Achieving Broadband for All in California
Report released on December 18, 2025:
Broadband in California: Pricing, Affordability, and Adoption Trends
Access to affordable high-speed internet service is essential for full participation in modern life – yet for many Californians, broadband remains increasingly expensive. The Public Advocates Office’s report Broadband in California: Pricing, Affordability, and Adoption Trends provides a data-driven view of internet service across the state and underscores the importance of prioritizing affordability.
This blog summarizes key findings from the report.
Broadband Is Becoming Less Affordable for Many Californians
Broadband prices set by the largest internet service providers drove a decline in California’s affordability ranking from 2021 to 2023, causing California to fall behind other states and markets tracked by the Federal Communications Commission (FCC). For the widely used broadband service tier between 500 megabits per second (Mbps) and 1,000 Mbps, California dropped from the 8th most affordable state in 2021 to the 24th most affordable in 2023.
Put simply, most California households are paying more for the speeds they increasingly need.
Who Sets the Tone on Broadband Prices
Much of what drives broadband prices in California is set by the state’s largest providers: Comcast, Charter, AT&T, Frontier, and Cox – collectively known as the “Big 5.” These providers alone serve approximately 97% of the 10.7 million broadband subscribers identified in our California pricing data report.

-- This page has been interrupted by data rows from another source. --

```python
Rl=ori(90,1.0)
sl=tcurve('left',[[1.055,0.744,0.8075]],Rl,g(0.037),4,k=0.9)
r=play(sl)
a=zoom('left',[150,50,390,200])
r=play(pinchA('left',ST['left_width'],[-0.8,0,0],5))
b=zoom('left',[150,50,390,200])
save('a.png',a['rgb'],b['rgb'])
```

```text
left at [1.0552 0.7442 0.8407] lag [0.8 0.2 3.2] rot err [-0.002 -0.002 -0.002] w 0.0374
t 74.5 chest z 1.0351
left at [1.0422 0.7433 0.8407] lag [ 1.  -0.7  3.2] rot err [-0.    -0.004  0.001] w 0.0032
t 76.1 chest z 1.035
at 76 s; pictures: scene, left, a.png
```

Because the FCC’s Urban Rate Survey reflects market reach, pricing from these large providers has an outsized effect on California’s overall affordability picture compared with smaller providers.
Legacy Technology Is Costing Californians More
From 2021 through 2023, prices for internet service delivered over legacy copper telephone lines in the 100 Mbps to 500 Mbps tier increased each year and were higher than comparable fiber and fixed wireless offerings.
For service speeds in the 500 to 1,000 Mbps tier, copper-based plans were, on average, 20% more expensive than fiber plans. Because an overwhelming majority of Californians receive internet service through copper cable in this range, customers are paying about 27% more than those in the most affordable US markets.
Increasing Affordability Concerns May Widen the Digital Divide
The most common internet service in California – 100 to 500 Mbps over copper cable – has an average monthly price of $116.68 and remains unaffordable for many Californians. Using the California Public Utilities Commission’s Affordability Ratio metric, more than one-quarter of the state would be designated as areas of affordability concern for this level of price and broadband connectivity.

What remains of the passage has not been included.